Burali-Forti paradox

In set theory, a field of mathematics, the Burali-Forti paradox demonstrates that naïvely constructing "the set of all ordinal numbers" leads to a contradiction and therefore shows an antinomy in a system that allows its construction. It is named after Cesare Burali-Forti, who in 1897 published a paper proving a theorem which, unknown to him, contradicted a previously proved result. Bertrand Russell subsequently noticed the contradiction, and when he published it, he stated that it had been suggested to him by Burali-Forti's paper, with the result that it came to be known by Burali-Forti's name.[1]
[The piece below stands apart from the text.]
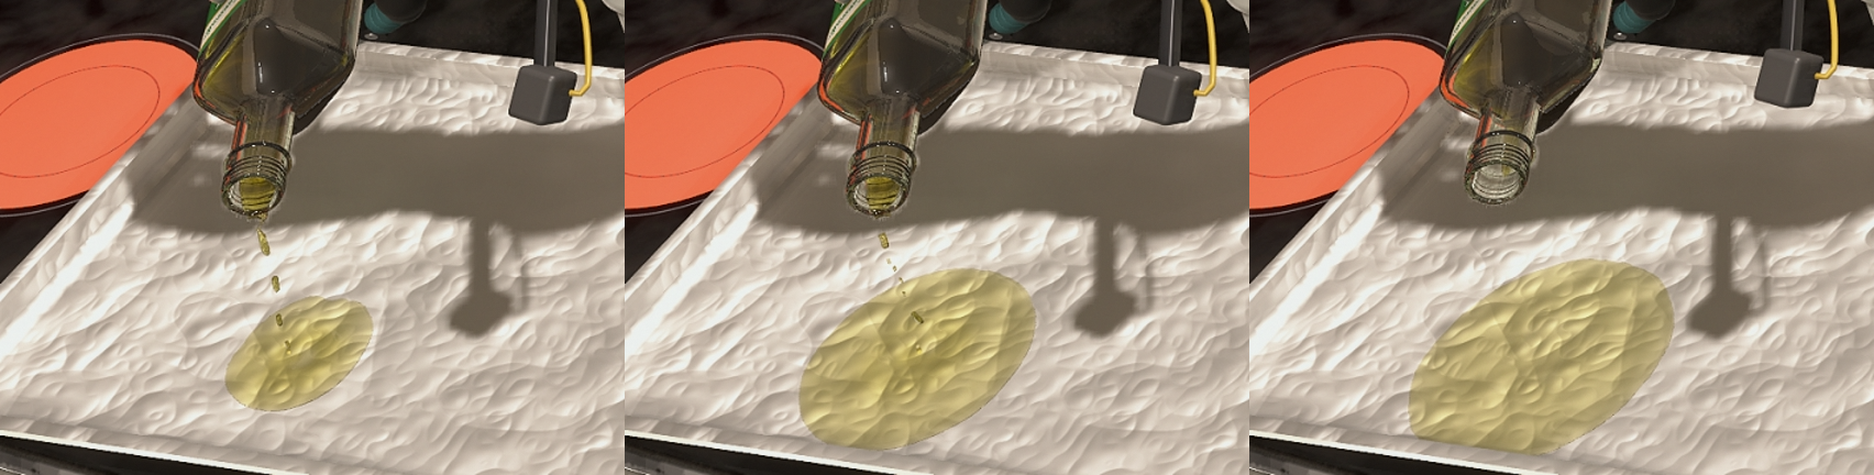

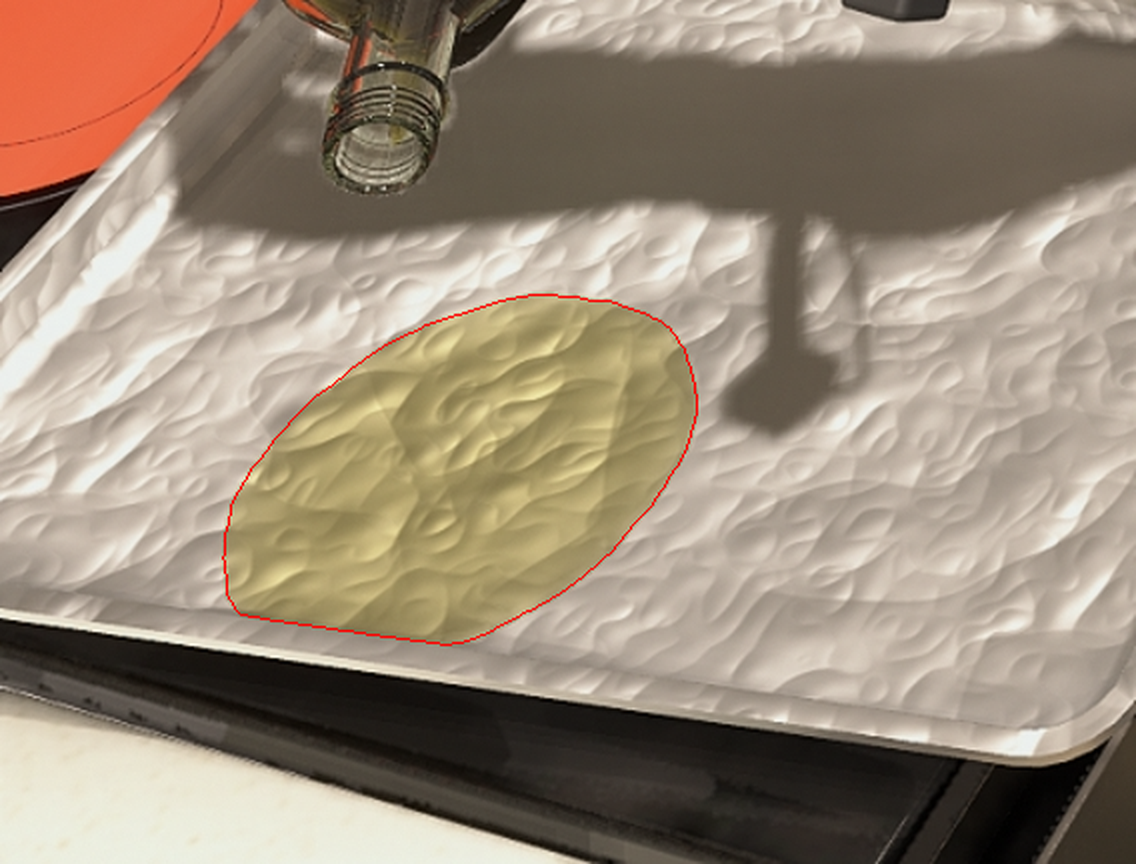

Stated in terms of von Neumann ordinals

Let \Omega be the "set" of all ordinals. Since \Omega carries all properties of an ordinal number, it is an ordinal number itself. We can therefore construct its successor \Omega + 1, which is strictly greater than \Omega. However, this ordinal number must be an element of \Omega, since \Omega contains all ordinal numbers. Finally, we arrive at

\Omega < \Omega + 1 and \Omega + 1 < \Omega.

Stated more generally

The version of the paradox above is anachronistic, because it presupposes the definition of the ordinals due to John von Neumann, under which each ordinal is the set of all preceding ordinals, which was not known at the time the paradox was framed by Burali-Forti. Here is an account with fewer presuppositions: suppose that we associate with each well-ordering an object called its "order type" in an unspecified way (the order types are the ordinal numbers). The "order types" (ordinal numbers) themselves are well-ordered in a natural way, and this well-ordering must have an order type \Omega. It is easily shown in naïve set theory (and remains true in ZFC but not in New Foundations) that the order type of all ordinal numbers less than a fixed \alpha is \alpha itself. So the order type of all ordinal numbers less than \Omega is \Omega itself. But this means that \Omega, being the order type of a proper initial segment of the ordinals, is strictly less than the order type of all the ordinals, but the latter is \Omega itself by definition. This is a contradiction.

If we use the von Neumann definition, under which each ordinal is identified as the set of all preceding ordinals, the paradox is unavoidable: the offending proposition that the order type of all ordinal numbers less than a fixed \alpha is \alpha itself must be true. The collection of von Neumann ordinals, like the collection in the Russell paradox, cannot be a set in any set theory with classical logic. But the collection of order types in New Foundations (defined as equivalence classes of well-orderings under similarity) is actually a set, and the paradox is avoided because the order type of the ordinals less than \Omega turns out not to be \Omega.

Resolution of the paradox

Modern axiomatic set theory such as ZF and ZFC circumvents this antinomy by simply not allowing construction of sets with unrestricted comprehension terms like "all sets with the property P", as it was for example possible in Gottlob Frege's axiom system. New Foundations uses a different solution.